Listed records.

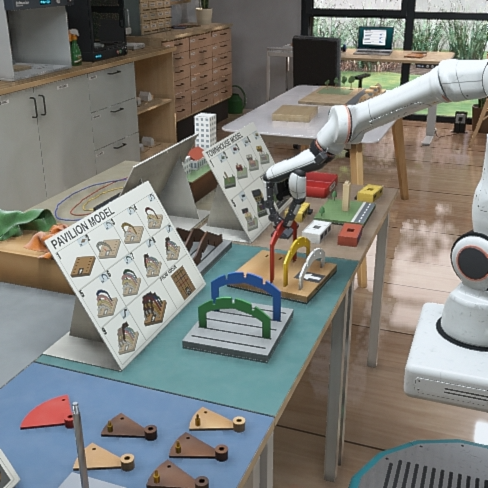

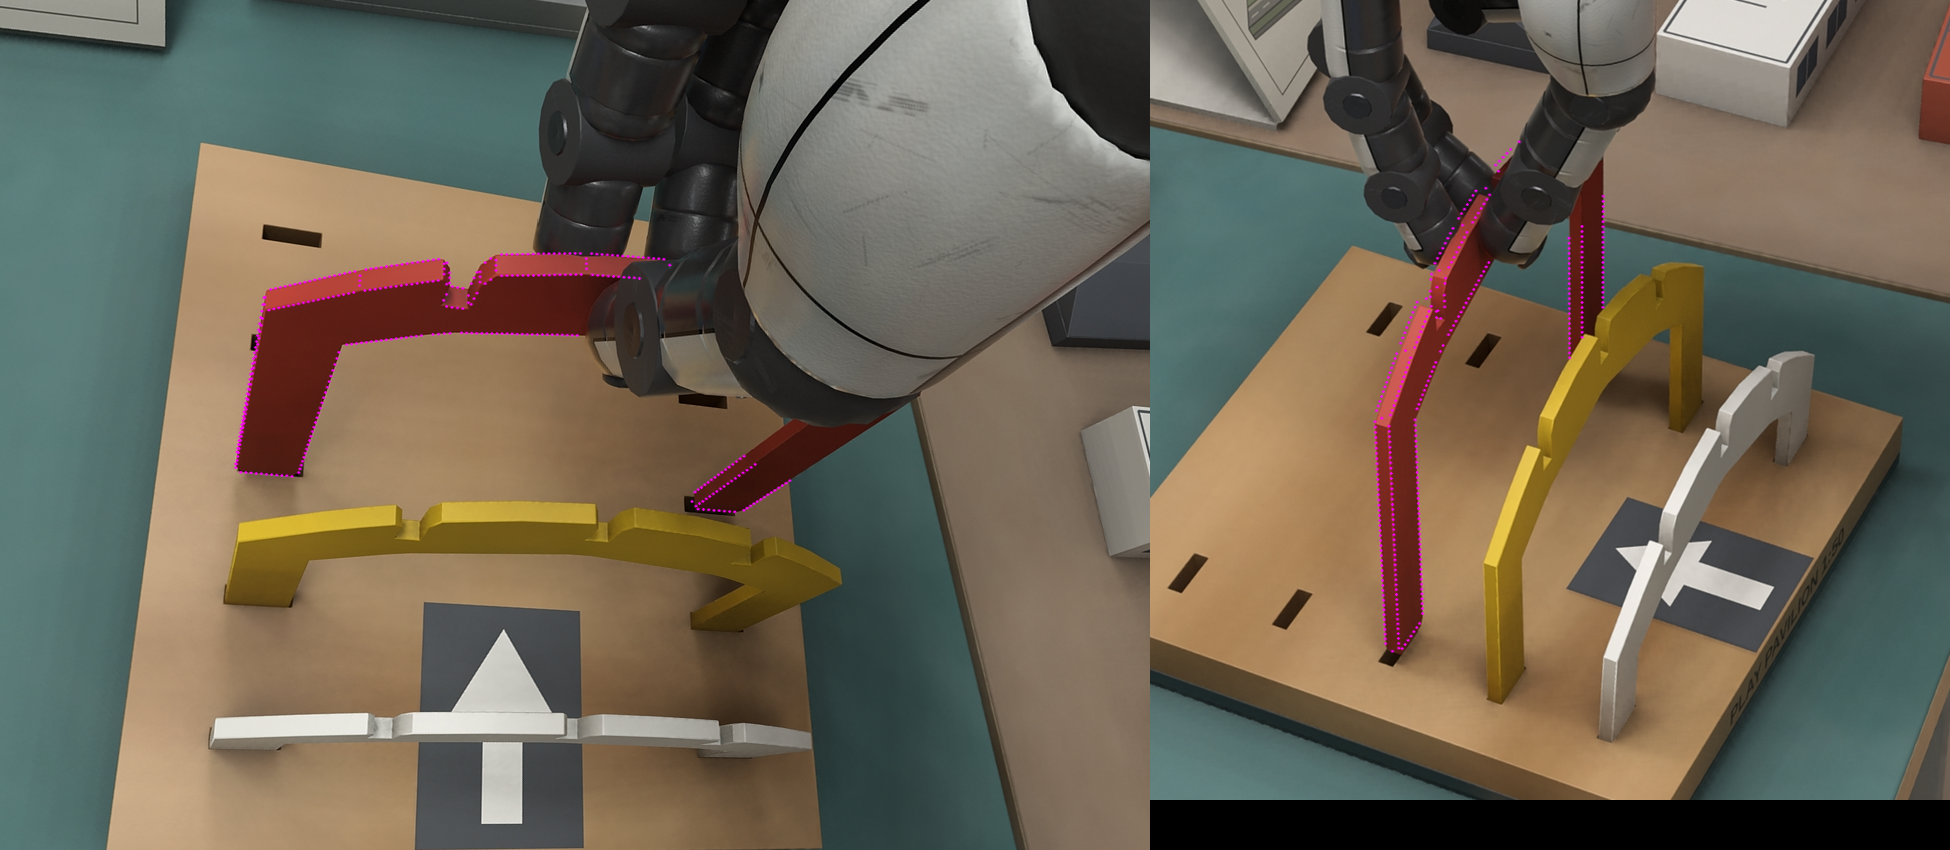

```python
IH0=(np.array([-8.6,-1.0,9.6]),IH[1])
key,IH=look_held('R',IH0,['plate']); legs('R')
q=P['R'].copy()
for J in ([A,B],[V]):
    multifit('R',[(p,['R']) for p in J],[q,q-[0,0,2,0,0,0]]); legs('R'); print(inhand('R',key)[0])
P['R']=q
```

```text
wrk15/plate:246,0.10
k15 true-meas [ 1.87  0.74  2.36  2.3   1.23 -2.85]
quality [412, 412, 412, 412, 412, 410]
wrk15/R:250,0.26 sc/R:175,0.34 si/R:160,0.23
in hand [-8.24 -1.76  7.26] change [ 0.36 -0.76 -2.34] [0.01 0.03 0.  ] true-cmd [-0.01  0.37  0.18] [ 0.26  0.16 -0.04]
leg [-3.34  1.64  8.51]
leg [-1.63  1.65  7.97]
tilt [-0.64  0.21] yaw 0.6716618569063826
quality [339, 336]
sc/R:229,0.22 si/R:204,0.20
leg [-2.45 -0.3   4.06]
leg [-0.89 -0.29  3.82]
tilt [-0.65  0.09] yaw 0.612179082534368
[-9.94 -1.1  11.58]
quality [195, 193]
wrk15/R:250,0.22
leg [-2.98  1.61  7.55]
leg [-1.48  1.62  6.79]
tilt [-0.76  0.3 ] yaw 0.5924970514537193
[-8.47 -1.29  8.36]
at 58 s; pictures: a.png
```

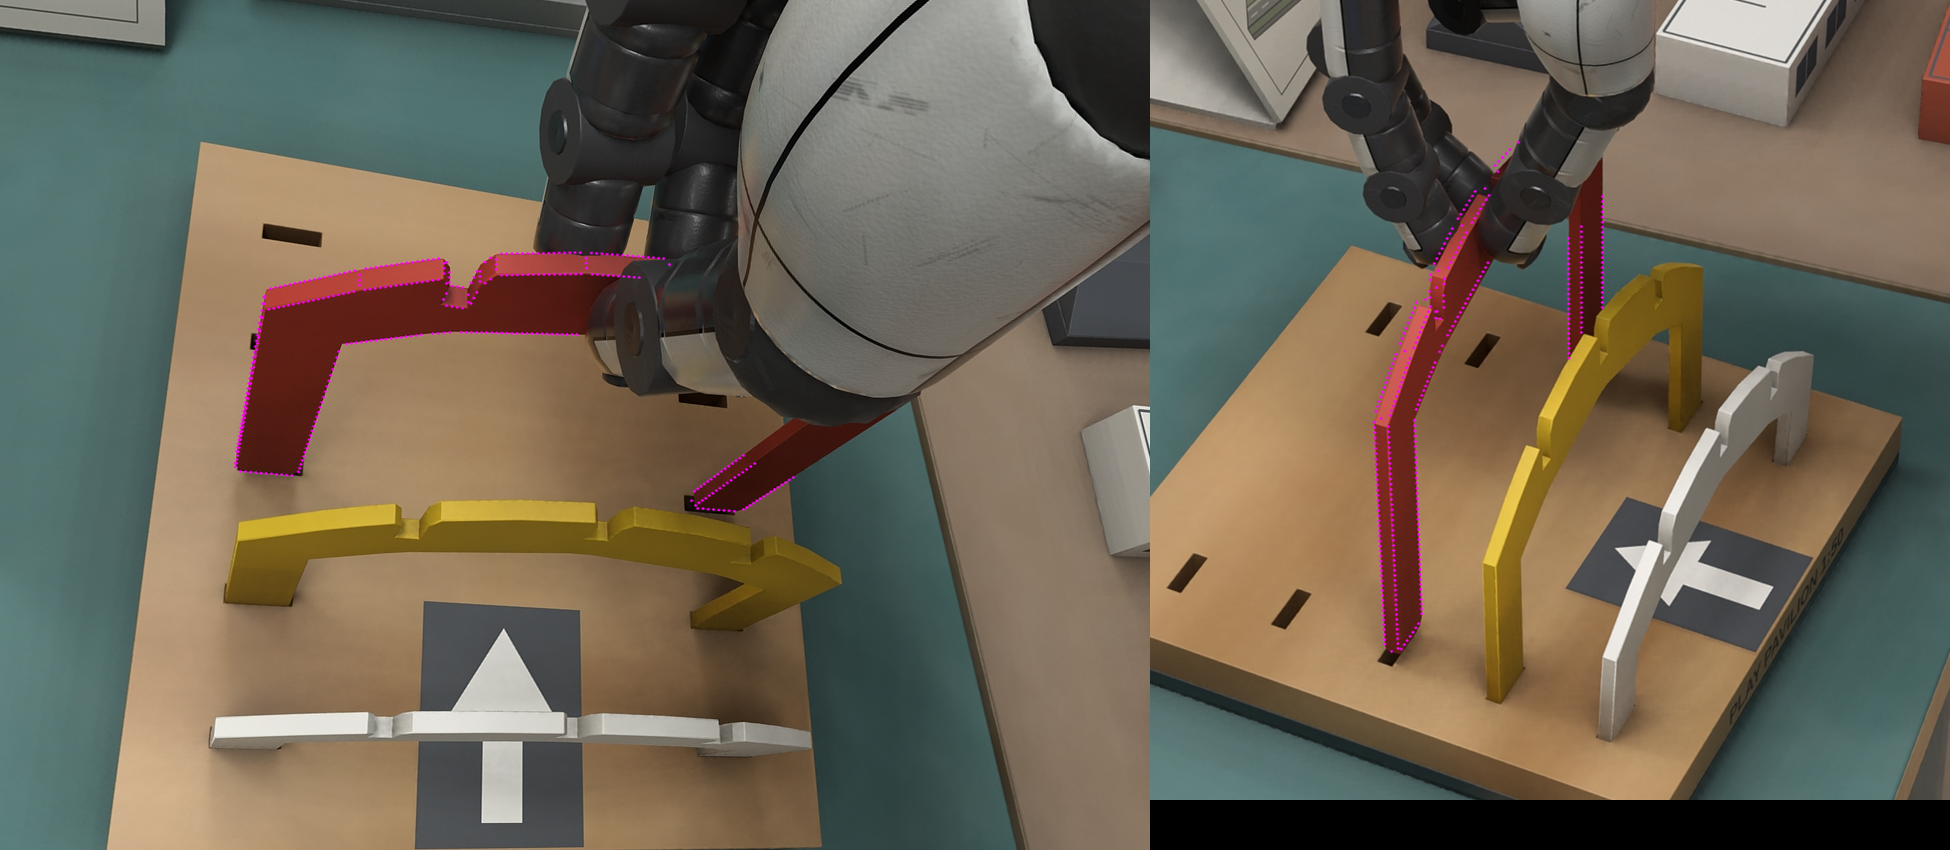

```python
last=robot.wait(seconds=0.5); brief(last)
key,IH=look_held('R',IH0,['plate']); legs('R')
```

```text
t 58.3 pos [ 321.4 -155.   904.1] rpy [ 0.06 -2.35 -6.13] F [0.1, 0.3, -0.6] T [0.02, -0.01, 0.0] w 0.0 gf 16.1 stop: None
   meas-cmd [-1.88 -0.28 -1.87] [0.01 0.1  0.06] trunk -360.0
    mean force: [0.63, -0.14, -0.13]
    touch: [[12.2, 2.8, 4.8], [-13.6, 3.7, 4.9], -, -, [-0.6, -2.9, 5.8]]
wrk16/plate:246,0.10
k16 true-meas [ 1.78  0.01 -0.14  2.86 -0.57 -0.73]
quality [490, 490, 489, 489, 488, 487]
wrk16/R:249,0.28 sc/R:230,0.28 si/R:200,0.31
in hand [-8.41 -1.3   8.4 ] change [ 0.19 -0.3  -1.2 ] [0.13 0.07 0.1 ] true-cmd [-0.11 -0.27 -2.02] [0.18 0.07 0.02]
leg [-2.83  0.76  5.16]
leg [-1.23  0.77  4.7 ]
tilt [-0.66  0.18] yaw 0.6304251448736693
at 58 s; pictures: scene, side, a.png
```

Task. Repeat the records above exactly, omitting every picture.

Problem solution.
```python
IH0=(np.array([-8.6,-1.0,9.6]),IH[1])
key,IH=look_held('R',IH0,['plate']); legs('R')
q=P['R'].copy()
for J in ([A,B],[V]):
    multifit('R',[(p,['R']) for p in J],[q,q-[0,0,2,0,0,0]]); legs('R'); print(inhand('R',key)[0])
P['R']=q
```

```text
wrk15/plate:246,0.10
k15 true-meas [ 1.87  0.74  2.36  2.3   1.23 -2.85]
quality [412, 412, 412, 412, 412, 410]
wrk15/R:250,0.26 sc/R:175,0.34 si/R:160,0.23
in hand [-8.24 -1.76  7.26] change [ 0.36 -0.76 -2.34] [0.01 0.03 0.  ] true-cmd [-0.01  0.37  0.18] [ 0.26  0.16 -0.04]
leg [-3.34  1.64  8.51]
leg [-1.63  1.65  7.97]
tilt [-0.64  0.21] yaw 0.6716618569063826
quality [339, 336]
sc/R:229,0.22 si/R:204,0.20
leg [-2.45 -0.3   4.06]
leg [-0.89 -0.29  3.82]
tilt [-0.65  0.09] yaw 0.612179082534368
[-9.94 -1.1  11.58]
quality [195, 193]
wrk15/R:250,0.22
leg [-2.98  1.61  7.55]
leg [-1.48  1.62  6.79]
tilt [-0.76  0.3 ] yaw 0.5924970514537193
[-8.47 -1.29  8.36]
at 58 s; pictures: a.png
```


```python
last=robot.wait(seconds=0.5); brief(last)
key,IH=look_held('R',IH0,['plate']); legs('R')
```

```text
t 58.3 pos [ 321.4 -155.   904.1] rpy [ 0.06 -2.35 -6.13] F [0.1, 0.3, -0.6] T [0.02, -0.01, 0.0] w 0.0 gf 16.1 stop: None
   meas-cmd [-1.88 -0.28 -1.87] [0.01 0.1  0.06] trunk -360.0
    mean force: [0.63, -0.14, -0.13]
    touch: [[12.2, 2.8, 4.8], [-13.6, 3.7, 4.9], -, -, [-0.6, -2.9, 5.8]]
wrk16/plate:246,0.10
k16 true-meas [ 1.78  0.01 -0.14  2.86 -0.57 -0.73]
quality [490, 490, 489, 489, 488, 487]
wrk16/R:249,0.28 sc/R:230,0.28 si/R:200,0.31
in hand [-8.41 -1.3   8.4 ] change [ 0.19 -0.3  -1.2 ] [0.13 0.07 0.1 ] true-cmd [-0.11 -0.27 -2.02] [0.18 0.07 0.02]
leg [-2.83  0.76  5.16]
leg [-1.23  0.77  4.7 ]
tilt [-0.66  0.18] yaw 0.6304251448736693
at 58 s; pictures: scene, side, a.png
```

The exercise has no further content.